Armínio e seu tempo

Leio nos jornais que Armínio Fraga, ex-presidente do Banco Central e um dos maiores banqueiros do país, propõe o congelamento por seis anos do salário mínimo. Segundo ele, o salário mínimo só deveria aumentar ano a ano pela inflação passada e não ter nenhum aumento real como é hoje, já que o reajuste é calculado com base na inflação e no crescimento do PIB.

A razão dessa velha proposta é a de sempre: o déficit publico e sua irmã gêmea, a dívida pública, mais o déficit da Previdência Social. É possível questionar por que Armínio Fraga não propõe outras soluções como a redução ano a ano das despesas tributárias, a renúncia fiscal, que hoje correspondem a 5% do nosso PIB, ou uma Reforma Tributária progressiva, como propôs recentemente o governo do presidente Lula.

Não por ignorância ou desconhecimento, pelo contrário. Trata-se de um experiente economista e agente financeiro, dono da Gávea Investimentos e ex-presidente do Banco Central.

Sua proposta congela a participação na renda nacional dos salários que a compõem ao lado dos juros, aluguéis e lucros, sendo que por ela avaliamos o padrão de vida dos brasileiros e brasileiras, o nosso desenvolvimento econômico e social e, principalmente, a distribuição da renda nacional que, como sabemos, é uma das mais injustas e desiguais do mundo, com uma alta concentração da renda nos 1% mais ricos, que detêm 25% da renda nacional, e nos 10% mais ricos, com 41% da renda nacional.

Para reduzir a desigualdade, os governos do PT e aliados adotaram políticas de transferência de renda, como o Bolsa Família, o BPC, a LOAS, acesso público e gratuito à saúde e à educação, mas os dois instrumentos mais eficazes são a redistribuição através de impostos e a valorização do salário mínimo. Nossos governos aplicaram o que nossa Constituição de 1988 estabeleceu como princípios básicos para o bem-estar do nosso povo.

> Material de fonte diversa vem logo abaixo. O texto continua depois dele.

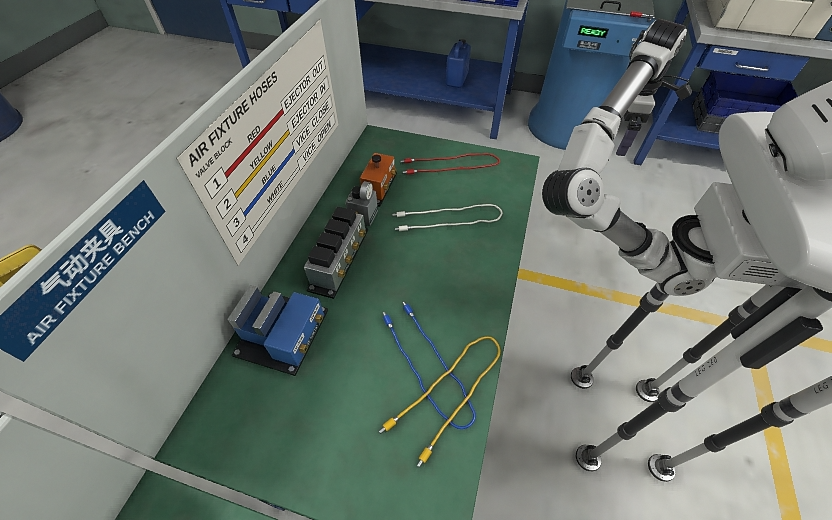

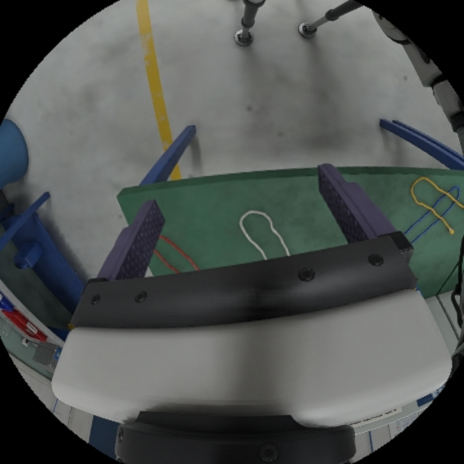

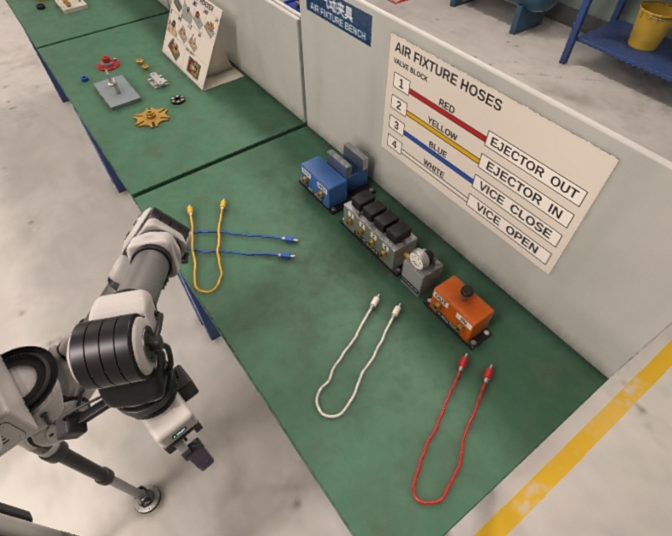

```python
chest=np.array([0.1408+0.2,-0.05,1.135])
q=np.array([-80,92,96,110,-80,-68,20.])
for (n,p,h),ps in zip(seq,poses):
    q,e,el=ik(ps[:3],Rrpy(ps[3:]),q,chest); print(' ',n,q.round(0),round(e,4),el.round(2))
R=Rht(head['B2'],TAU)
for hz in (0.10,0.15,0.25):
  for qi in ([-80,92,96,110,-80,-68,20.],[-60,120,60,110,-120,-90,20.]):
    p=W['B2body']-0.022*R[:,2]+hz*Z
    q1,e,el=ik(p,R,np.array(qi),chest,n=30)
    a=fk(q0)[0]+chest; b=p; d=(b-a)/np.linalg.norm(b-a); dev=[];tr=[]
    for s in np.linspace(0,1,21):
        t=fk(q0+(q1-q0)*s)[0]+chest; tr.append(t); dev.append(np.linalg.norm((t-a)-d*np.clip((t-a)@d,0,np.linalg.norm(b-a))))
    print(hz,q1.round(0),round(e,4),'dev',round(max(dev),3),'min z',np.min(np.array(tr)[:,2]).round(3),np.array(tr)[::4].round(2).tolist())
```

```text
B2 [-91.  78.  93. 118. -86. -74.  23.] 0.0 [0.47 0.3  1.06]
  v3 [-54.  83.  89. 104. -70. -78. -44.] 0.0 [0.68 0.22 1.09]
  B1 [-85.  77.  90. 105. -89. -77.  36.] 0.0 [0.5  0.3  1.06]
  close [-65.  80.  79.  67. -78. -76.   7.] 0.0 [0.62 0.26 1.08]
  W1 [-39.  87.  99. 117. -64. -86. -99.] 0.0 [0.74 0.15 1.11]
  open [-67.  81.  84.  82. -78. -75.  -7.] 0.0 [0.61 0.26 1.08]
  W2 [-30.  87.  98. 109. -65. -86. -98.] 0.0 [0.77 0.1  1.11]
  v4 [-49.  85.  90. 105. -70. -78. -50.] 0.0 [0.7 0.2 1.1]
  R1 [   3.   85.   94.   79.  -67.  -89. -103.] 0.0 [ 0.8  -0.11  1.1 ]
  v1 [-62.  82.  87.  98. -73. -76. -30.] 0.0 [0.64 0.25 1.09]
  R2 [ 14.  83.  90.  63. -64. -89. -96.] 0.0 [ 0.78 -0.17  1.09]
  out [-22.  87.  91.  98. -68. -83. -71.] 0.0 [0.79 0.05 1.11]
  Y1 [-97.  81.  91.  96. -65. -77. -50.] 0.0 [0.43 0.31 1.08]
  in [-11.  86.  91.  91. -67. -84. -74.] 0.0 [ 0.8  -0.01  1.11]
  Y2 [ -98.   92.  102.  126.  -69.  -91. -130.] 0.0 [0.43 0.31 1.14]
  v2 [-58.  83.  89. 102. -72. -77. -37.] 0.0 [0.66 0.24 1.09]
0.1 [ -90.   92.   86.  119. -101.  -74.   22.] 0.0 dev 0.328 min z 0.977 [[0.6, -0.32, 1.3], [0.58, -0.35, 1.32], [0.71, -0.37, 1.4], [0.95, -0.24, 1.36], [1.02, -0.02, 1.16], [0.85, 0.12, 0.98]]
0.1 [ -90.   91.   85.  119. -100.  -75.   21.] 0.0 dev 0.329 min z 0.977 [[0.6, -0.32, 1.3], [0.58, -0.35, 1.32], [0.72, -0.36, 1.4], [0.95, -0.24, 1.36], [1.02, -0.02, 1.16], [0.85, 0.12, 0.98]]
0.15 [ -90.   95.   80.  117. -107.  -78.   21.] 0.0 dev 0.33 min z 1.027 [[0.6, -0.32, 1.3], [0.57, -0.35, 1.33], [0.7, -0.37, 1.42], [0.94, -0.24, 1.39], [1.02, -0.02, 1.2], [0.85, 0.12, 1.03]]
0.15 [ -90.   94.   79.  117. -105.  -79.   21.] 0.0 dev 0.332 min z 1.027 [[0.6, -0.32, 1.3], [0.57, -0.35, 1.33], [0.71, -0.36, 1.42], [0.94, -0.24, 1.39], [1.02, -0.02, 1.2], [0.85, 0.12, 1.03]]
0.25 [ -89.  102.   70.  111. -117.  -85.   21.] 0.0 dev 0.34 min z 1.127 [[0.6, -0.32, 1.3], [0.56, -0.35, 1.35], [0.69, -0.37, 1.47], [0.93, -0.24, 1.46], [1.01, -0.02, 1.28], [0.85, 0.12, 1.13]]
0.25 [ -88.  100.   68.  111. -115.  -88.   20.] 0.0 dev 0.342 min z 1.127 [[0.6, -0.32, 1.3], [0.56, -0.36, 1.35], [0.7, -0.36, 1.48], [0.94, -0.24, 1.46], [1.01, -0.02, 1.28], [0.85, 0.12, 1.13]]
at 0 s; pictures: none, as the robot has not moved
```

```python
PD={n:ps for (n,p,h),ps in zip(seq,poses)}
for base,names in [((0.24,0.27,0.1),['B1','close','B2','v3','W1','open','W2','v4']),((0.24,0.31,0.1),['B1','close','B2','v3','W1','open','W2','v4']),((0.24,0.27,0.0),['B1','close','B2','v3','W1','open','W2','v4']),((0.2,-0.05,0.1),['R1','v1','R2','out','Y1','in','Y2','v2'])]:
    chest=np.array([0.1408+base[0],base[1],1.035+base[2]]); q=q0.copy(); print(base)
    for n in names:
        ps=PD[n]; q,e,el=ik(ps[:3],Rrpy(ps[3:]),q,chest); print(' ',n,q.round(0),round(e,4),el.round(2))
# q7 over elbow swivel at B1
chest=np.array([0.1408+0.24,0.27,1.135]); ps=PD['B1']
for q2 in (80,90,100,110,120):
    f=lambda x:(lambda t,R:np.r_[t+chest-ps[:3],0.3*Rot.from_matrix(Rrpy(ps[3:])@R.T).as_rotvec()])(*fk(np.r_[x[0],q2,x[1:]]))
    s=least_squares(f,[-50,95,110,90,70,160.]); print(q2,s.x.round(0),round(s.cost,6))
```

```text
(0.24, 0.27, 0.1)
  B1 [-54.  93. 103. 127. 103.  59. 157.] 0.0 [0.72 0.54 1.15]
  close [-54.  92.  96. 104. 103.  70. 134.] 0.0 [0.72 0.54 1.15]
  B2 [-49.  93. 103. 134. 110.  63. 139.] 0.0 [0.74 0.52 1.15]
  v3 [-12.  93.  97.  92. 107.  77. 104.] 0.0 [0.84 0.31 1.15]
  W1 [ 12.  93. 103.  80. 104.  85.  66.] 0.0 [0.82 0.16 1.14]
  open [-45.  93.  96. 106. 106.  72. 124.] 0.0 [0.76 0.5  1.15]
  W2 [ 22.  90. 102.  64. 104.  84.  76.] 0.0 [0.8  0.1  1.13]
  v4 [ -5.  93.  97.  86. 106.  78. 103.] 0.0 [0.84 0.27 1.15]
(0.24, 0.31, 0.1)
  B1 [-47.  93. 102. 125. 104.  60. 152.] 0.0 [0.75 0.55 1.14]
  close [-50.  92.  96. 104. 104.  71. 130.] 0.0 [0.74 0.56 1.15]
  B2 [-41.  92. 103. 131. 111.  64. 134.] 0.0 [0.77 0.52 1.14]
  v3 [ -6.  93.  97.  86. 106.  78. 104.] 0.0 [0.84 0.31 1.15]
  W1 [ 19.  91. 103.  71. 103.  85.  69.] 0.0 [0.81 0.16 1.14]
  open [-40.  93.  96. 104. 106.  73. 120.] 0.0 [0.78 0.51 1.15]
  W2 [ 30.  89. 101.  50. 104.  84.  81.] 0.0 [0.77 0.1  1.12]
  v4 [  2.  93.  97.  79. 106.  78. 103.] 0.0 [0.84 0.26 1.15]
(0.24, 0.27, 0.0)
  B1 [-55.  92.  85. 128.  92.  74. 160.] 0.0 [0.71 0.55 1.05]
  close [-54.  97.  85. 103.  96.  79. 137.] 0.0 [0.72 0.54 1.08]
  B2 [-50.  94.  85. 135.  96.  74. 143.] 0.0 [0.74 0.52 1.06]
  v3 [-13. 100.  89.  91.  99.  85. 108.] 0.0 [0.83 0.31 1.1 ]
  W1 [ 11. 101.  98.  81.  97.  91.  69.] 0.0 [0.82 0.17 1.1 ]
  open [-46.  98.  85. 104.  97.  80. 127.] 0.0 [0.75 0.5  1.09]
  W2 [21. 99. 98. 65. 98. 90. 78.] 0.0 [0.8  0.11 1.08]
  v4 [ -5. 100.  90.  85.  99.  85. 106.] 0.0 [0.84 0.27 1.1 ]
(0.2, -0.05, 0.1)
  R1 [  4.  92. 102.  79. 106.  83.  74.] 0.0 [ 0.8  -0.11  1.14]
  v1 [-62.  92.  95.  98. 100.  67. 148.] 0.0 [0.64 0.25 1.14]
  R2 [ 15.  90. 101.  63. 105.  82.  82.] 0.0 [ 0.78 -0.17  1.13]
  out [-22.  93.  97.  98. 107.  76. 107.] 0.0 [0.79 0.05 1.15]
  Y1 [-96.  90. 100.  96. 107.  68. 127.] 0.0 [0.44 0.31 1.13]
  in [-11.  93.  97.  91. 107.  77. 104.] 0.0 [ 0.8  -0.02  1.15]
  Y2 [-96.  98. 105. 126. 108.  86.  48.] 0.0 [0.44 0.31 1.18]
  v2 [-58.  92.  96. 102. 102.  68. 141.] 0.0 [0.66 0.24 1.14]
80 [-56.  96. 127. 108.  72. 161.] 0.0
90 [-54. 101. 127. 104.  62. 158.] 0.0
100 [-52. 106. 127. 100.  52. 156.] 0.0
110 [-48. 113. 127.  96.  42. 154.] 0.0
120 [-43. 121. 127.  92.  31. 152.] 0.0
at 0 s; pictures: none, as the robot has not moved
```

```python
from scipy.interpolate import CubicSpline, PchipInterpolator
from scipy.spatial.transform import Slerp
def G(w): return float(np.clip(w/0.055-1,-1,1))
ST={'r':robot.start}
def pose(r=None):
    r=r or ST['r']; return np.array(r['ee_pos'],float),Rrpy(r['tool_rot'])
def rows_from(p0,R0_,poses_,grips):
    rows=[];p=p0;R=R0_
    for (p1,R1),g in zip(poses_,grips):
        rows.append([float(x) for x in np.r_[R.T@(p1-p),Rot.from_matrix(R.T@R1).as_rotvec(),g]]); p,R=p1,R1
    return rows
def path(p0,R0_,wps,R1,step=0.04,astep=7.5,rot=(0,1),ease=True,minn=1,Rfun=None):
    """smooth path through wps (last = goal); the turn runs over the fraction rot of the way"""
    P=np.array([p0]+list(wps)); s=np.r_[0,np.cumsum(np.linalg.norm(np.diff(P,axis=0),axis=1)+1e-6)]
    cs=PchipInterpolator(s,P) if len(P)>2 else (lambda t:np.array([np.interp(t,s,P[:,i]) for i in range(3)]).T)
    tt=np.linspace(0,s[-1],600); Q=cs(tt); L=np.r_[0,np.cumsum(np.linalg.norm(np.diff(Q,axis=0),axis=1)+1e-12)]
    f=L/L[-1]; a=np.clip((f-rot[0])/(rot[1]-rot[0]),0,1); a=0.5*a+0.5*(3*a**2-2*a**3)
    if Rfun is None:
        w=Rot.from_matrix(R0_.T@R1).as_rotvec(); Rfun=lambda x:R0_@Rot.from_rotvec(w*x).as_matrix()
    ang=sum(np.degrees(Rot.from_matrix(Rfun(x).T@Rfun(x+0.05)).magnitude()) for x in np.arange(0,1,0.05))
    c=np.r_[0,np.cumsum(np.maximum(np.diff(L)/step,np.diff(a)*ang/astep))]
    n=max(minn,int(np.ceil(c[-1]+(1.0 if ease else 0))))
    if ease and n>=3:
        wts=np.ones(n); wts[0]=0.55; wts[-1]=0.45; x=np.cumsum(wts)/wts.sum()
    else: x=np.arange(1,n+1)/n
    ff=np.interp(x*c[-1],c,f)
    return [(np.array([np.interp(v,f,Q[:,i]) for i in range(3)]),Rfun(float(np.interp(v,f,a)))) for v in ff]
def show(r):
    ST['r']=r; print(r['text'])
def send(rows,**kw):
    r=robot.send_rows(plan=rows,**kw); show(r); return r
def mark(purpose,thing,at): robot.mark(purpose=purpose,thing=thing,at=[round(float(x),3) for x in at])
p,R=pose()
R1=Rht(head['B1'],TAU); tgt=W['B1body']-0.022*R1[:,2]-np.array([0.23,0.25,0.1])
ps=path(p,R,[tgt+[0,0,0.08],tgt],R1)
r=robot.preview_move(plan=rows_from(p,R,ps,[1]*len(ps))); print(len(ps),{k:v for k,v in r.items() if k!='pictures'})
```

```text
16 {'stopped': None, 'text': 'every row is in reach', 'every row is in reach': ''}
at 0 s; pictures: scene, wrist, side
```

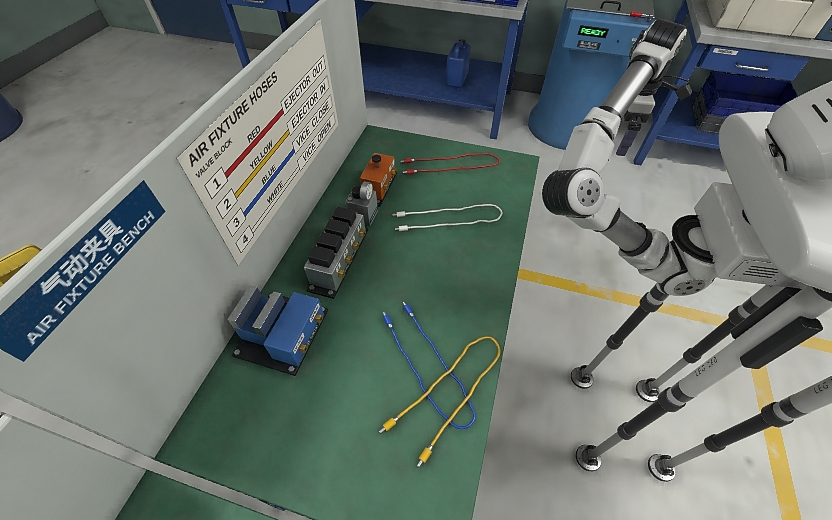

Ora, ao propor o congelamento do salário mínimo, Armínio tenta o impossível, que é paralisar o conflito distributivo pelo lado mais fraco: o dos trabalhadores, hoje submetidos à precarização, aos baixos salários e à informalidade, sem falar na superexploração dos trabalhadores de aplicativos, já em luta por melhores condições de trabalho e renda. Com as reformas trabalhista e sindical, mesmo os trabalhadores com carteira de trabalho foram praticamente desarmados na sua capacidade de luta.

Estrutura tributária irracional

Nossa estrutura tributária é irracional desde a cobrança na folha de pagamento das contribuições para a Previdência pública, passando pelas renúncias fiscais e pelo peso maior dos impostos indiretos e regressivos sobre consumo e produção, e não dos impostos diretos progressivos sobre a renda, a propriedade e a riqueza.

Não esquecendo da nunca vista concentração de renda e expropriação da renda do trabalho, e mesmo da produção e prestação de serviços e comércio, pelos altos spreads bancários cobrados e do alto custo do serviço da dívida pública – de 5 a 7% do PIB – pela política imposta pela força do capital financeiro de juros reais, sempre superior duas ou três vezes a média mundial.

É caminho mais fácil para preservar a participação na renda nacional dos juros, lucros e aluguéis mesmo às custas do desenvolvimento nacional, ao inviabilizar um mercado interno capaz de ser um motor do crescimento econômico e dos investimentos com a redução dos juros reais.

A solução é uma ampla reforma tributária e bancária, desconcentrando o setor monopolista que controla as finanças brasileiras, dando ao Estado brasileiro e ao mercado de capitais público e privado condições de financiar o investimento e o consumo.

Erro histórico

Propor sempre uma redução do Estado de Bem-Estar Social, e não uma redistribuição da renda nacional, é não somente uma injustiça social como um erro histórico ao inviabilizar o desenvolvimento nacional.

O principal problema nesse momento histórico do nosso capitalismo é a concentração de renda e a apropriação cada vez maior da renda nacional pelo capital financeiro.

Todo o resto é diversionismo e fuga da questão central, que exige de nós a luta política e social: a luta de classes pela redistribuição da riqueza e da renda nacional, a formação da consciência nacional sobre a origem e a natureza da pobreza e desigualdade, e o impasse nacional da revolução brasileira inacabada.

* Este texto representa as opiniões e ideias do autor.